Des astronomes détectent des ondulations sismiques dans un ancien disque galactique
Un nouvel instantané d’une ancienne galaxie lointaine pourrait aider les scientifiques à comprendre comment elle s’est formée et les origines de notre propre Voie lactée. Vieille de plus de 12 milliards d’années, BRI 1335-0417 est la galaxie spirale la plus ancienne et la plus éloignée connue de notre univers.


Des recherches affirment que le rasoir d'Occam est un « facteur essentiel qui distingue la science de la superstition ».
Le rasoir d’Occam – le principe selon lequel, face à des explications concurrentes, nous devons choisir la plus simple qui correspond aux faits – n’est pas seulement un outil scientifique. Le rasoir d'Occam, c'est la science, insiste un généticien moléculaire renommé de l'Université de Surrey.


Des réactions chimiques incontrôlées alimentent les crises dans les deux plus grandes décharges du comté de Los Angeles
À des centaines de mètres sous terre, dans une partie longtemps inoccupée de la décharge de Chiquita Canyon, des tonnes de déchets couvent depuis des mois en raison d'une énigmatique réaction chimique.


L'analyse d'anciens échantillons de cuir scythe montre que deux d'entre eux étaient fabriqués à partir de peau humaine.
Une équipe multi-institutionnelle d'anthropologues a découvert que deux morceaux de cuir scythe ancien découverts sur des sites en Ukraine étaient fabriqués à partir de peau humaine.
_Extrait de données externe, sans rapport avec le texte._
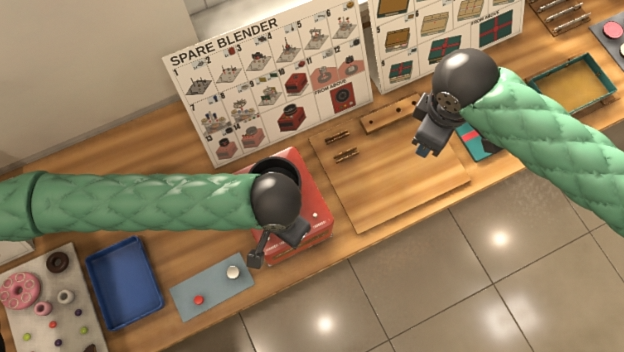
Dans leur projet, rapporté sur le site en libre accès PLOS ONE, le groupe a testé un récit de l'historien grec Hérodote sur certains comportements d'anciens guerriers scythes.
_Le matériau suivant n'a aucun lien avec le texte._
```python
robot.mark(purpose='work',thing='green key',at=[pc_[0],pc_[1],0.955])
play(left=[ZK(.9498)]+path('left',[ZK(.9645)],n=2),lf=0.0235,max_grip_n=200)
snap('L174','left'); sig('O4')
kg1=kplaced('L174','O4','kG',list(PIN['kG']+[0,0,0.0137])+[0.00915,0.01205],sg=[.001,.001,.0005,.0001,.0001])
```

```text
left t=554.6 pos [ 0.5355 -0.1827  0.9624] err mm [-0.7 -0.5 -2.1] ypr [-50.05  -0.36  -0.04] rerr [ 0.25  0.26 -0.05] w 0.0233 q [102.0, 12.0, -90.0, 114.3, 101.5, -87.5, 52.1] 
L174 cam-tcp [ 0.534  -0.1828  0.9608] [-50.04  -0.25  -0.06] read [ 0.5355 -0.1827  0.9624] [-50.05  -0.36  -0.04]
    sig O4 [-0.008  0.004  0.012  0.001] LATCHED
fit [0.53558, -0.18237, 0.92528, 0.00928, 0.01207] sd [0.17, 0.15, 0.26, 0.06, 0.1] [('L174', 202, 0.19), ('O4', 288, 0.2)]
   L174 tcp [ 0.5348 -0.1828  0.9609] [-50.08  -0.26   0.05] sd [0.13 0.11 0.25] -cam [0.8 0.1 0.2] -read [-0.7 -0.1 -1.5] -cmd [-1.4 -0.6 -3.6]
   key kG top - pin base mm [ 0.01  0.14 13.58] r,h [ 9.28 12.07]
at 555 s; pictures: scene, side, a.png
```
Les scientifiques découvrent un lien entre la météo océanique et le climat mondial, en utilisant une analyse mécanique plutôt que statistique
Une équipe internationale de scientifiques a découvert la première preuve directe reliant des systèmes météorologiques apparemment aléatoires dans l'océan et le climat à l'échelle mondiale. Dirigée par Hussein Aluie, professeur agrégé au département de génie mécanique de l'Université de Rochester et scientifique au Laboratoire d'énergie laser de l'Université, l'équipe a rapporté ses découvertes dans Science Advances.